Nevertheless, there are a couple of container levels that have 
significance in models like openEHR, 13606, CDA and so on: the 
Composition (can be seen as a Document) and the Entry (the clinical 
statement level). So it's not completely mad to do blobbing at these 
levels, or build in other assumptions around them.

>
> Do you have a picture or map, somewhere, of your metadata graph, or 
> must I examine individual achetypes to see all the links between them?
>
> >there is an emerging set of 'second order' object definitions, that 
> use the URI-based referencing approach in very sophisticate ways to 
> represent things like care plans, medication histories and so on. I 
> can't point to a spec right now, but they will start to appear.
>
> What is the motivation for that? To increase the granularity of 
> externally-referenceable objects? What current problem would this solve?
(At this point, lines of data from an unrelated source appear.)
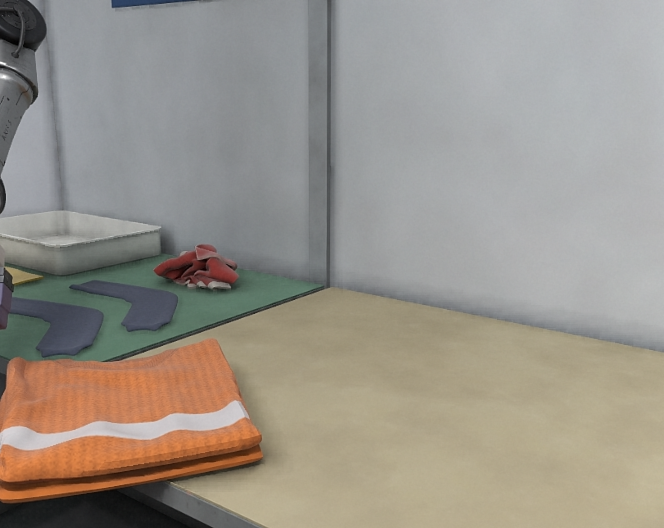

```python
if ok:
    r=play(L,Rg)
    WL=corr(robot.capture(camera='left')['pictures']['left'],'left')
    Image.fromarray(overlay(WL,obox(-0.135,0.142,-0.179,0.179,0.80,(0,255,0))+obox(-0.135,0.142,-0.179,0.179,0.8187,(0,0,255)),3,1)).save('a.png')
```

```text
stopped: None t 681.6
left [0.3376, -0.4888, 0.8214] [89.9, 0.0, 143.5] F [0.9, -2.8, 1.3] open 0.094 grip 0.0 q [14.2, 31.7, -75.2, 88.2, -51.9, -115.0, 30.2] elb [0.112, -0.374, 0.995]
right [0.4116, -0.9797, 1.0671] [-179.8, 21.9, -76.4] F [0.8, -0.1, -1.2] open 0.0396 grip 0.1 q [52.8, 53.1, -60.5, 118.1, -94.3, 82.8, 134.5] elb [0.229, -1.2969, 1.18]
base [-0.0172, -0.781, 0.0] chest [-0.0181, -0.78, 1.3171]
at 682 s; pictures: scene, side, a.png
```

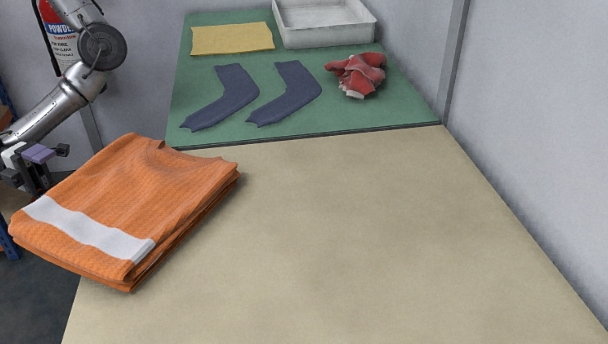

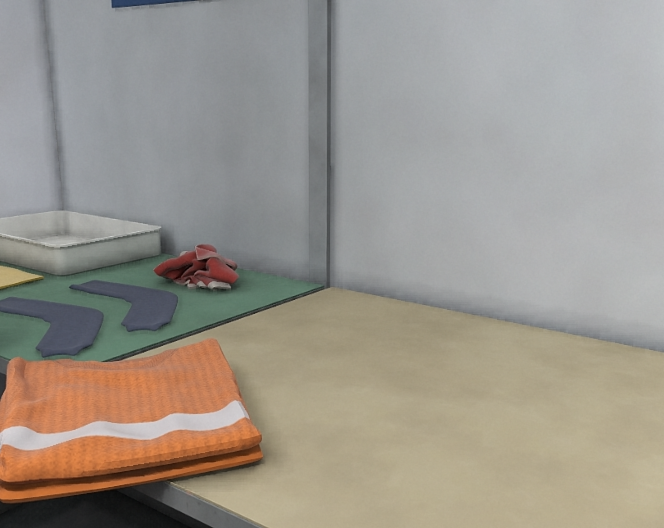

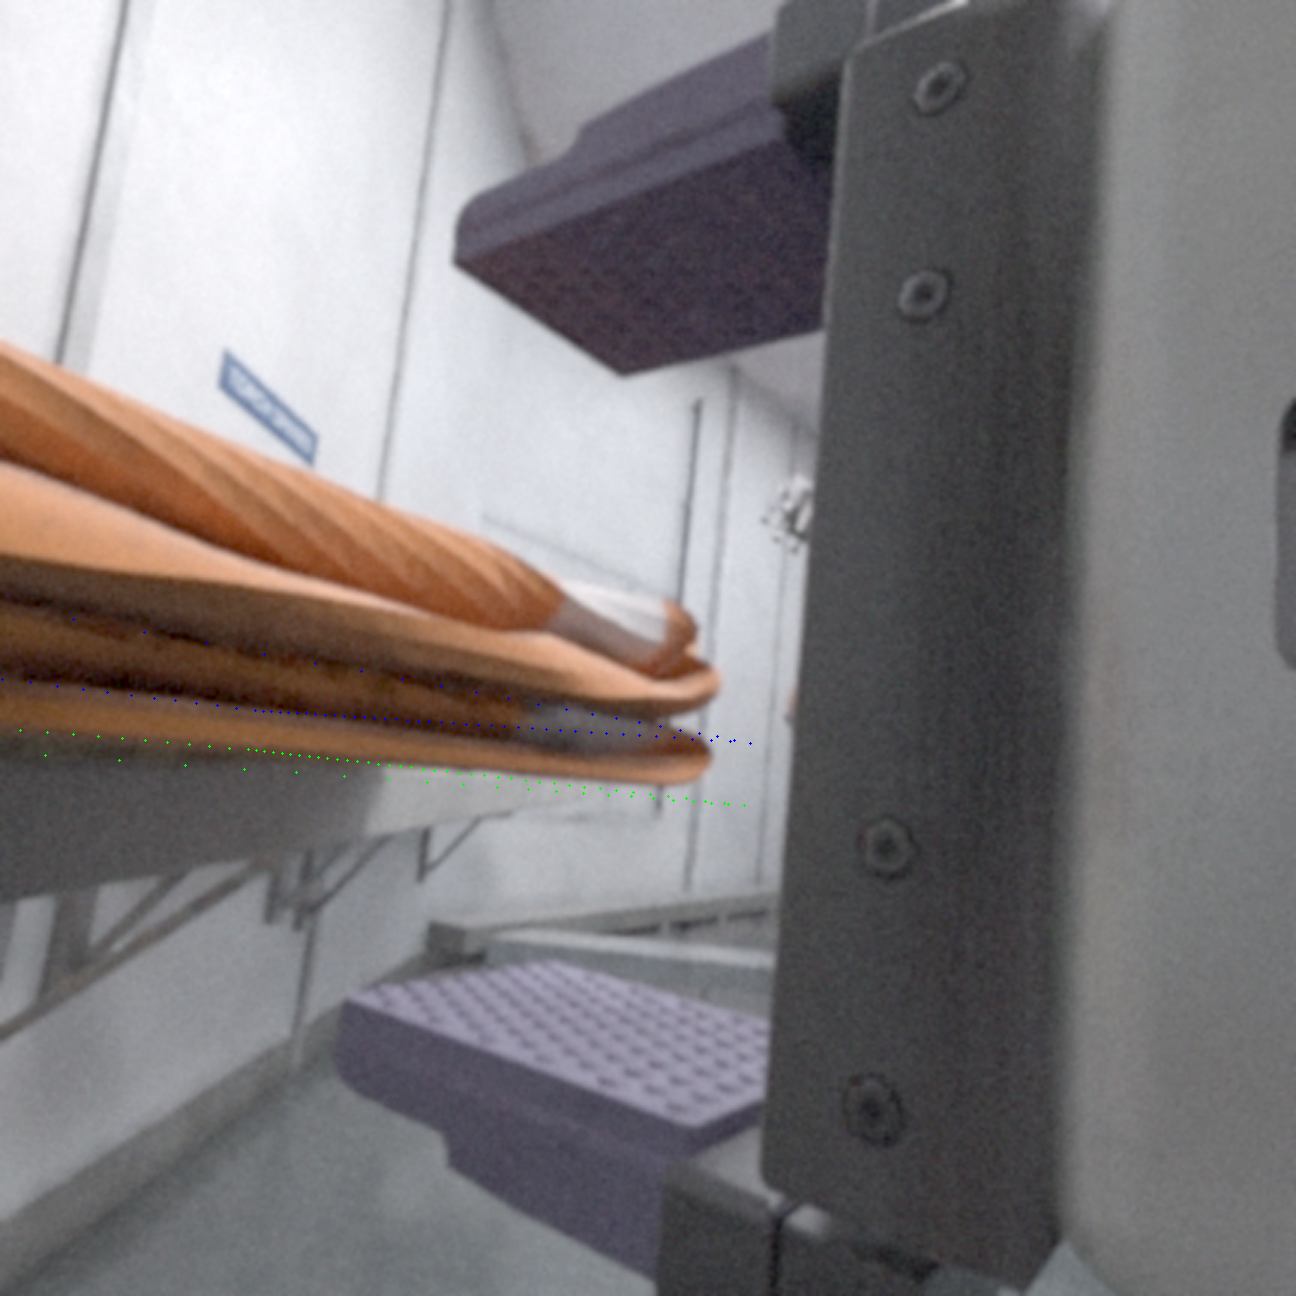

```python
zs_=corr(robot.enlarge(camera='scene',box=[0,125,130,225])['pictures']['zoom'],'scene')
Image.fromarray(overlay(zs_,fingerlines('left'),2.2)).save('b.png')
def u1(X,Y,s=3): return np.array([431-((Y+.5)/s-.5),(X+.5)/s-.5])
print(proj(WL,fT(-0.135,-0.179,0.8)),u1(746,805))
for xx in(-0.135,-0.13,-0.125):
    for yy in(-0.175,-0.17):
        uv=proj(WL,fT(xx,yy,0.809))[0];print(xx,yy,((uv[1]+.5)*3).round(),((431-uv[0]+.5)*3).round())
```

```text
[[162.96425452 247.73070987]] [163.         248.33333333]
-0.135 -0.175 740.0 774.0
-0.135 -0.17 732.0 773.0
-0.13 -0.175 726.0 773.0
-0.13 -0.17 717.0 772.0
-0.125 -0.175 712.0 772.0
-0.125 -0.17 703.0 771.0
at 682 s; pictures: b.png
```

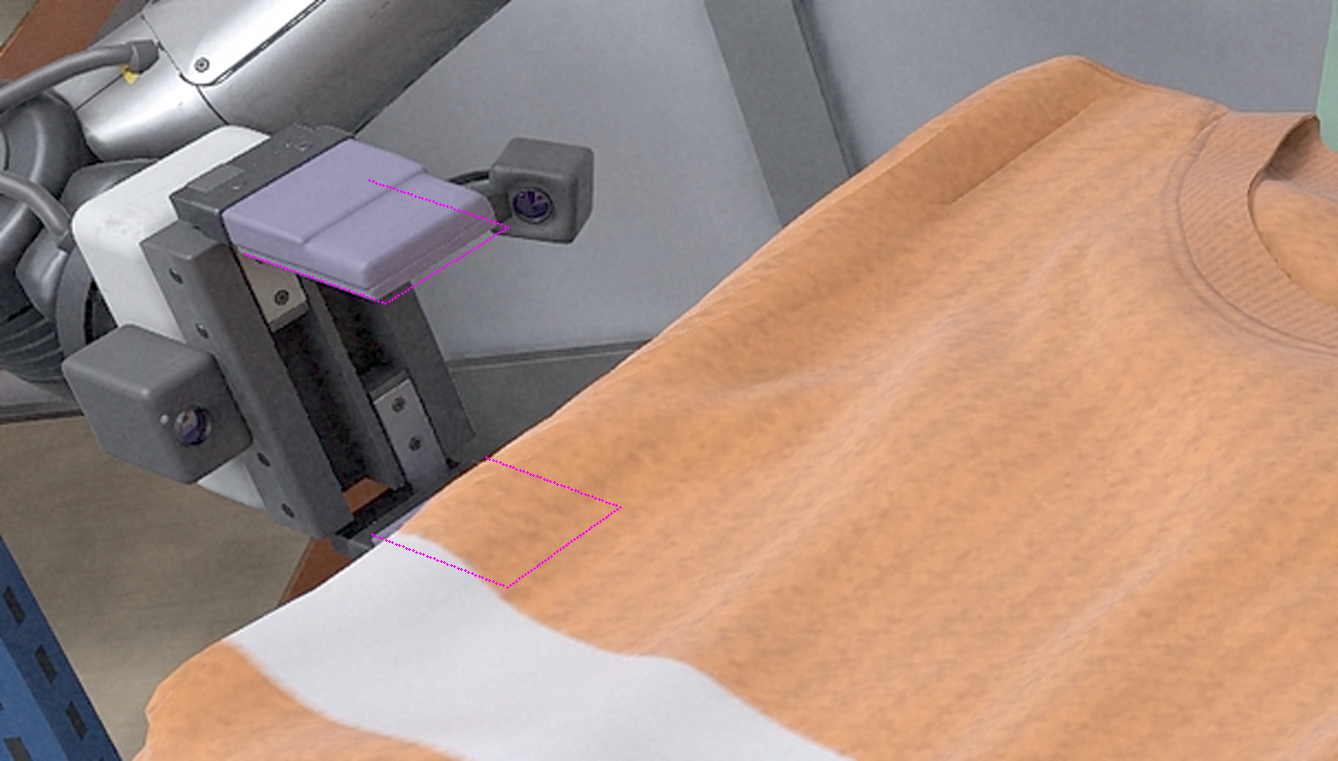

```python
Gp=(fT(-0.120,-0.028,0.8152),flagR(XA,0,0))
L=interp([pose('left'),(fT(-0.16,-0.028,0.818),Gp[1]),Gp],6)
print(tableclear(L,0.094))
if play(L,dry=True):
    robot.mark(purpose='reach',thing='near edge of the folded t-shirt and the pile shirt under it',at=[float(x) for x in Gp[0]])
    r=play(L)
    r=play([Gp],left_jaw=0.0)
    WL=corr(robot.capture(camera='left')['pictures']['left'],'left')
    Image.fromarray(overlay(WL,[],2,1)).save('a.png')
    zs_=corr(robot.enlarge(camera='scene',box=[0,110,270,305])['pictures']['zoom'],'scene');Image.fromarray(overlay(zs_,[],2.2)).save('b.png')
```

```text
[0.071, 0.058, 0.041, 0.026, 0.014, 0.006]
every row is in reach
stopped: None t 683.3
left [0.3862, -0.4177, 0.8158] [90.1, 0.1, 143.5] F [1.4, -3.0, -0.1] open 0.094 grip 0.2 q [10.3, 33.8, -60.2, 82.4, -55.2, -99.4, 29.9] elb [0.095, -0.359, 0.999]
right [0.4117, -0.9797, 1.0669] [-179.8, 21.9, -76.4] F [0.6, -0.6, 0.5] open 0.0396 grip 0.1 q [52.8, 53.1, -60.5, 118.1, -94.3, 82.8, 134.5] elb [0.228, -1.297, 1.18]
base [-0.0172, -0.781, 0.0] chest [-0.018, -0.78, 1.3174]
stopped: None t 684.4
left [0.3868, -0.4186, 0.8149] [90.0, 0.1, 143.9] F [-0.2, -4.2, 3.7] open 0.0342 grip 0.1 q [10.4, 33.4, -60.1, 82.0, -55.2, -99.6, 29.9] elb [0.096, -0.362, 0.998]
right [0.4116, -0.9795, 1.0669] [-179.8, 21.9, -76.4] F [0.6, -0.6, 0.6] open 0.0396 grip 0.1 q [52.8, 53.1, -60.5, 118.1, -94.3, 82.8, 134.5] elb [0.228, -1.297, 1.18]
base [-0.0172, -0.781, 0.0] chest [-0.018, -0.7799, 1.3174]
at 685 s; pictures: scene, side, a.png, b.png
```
for example: provide a fast retrieval 'map' of all medications, 
including all actions, for some care plan, e.g. chemotherapy.

>
> >We need something to keep us off the streets...
>
> Not a worry for you, sir. I'll embarrass you by letting on here how 
> impressed I've been with the raw intellect everywhere evident in what 
> I take to be chiefly your creation and the literary talent you have 
> exercised in making it all clear. Great work!
>
>

ah - don't blame me for it. I added some engineering understanding and 
integration along the way, but this work started with a bunch of very 
smart clinical people who gathered the best set of requirements for the 
'EHR' concept, during the Good European Health Record project. One of 
them, Dr Dipak Kalra (now head of department of CHIME at UCL), wrote his 
PhD thesis <http://eprints.ucl.ac.uk/1584/> on EHR requirements, and one 
outcome of that was the ISO 18308 standard, on the same topic. Sam Heard 
and other physicians were key in developing these requirements and the 
understanding they have given to the domain have greatly affected the 
quality of the development. This plus numerous technical people, 
debates, conferences etc have led to the specifications 
<http://www.openehr.org/programs/specification/releases/currentbaseline> 
you see today. Have a look at the revision histories, particularly on 
the EHR IM and Data types - you'll see a lot of names.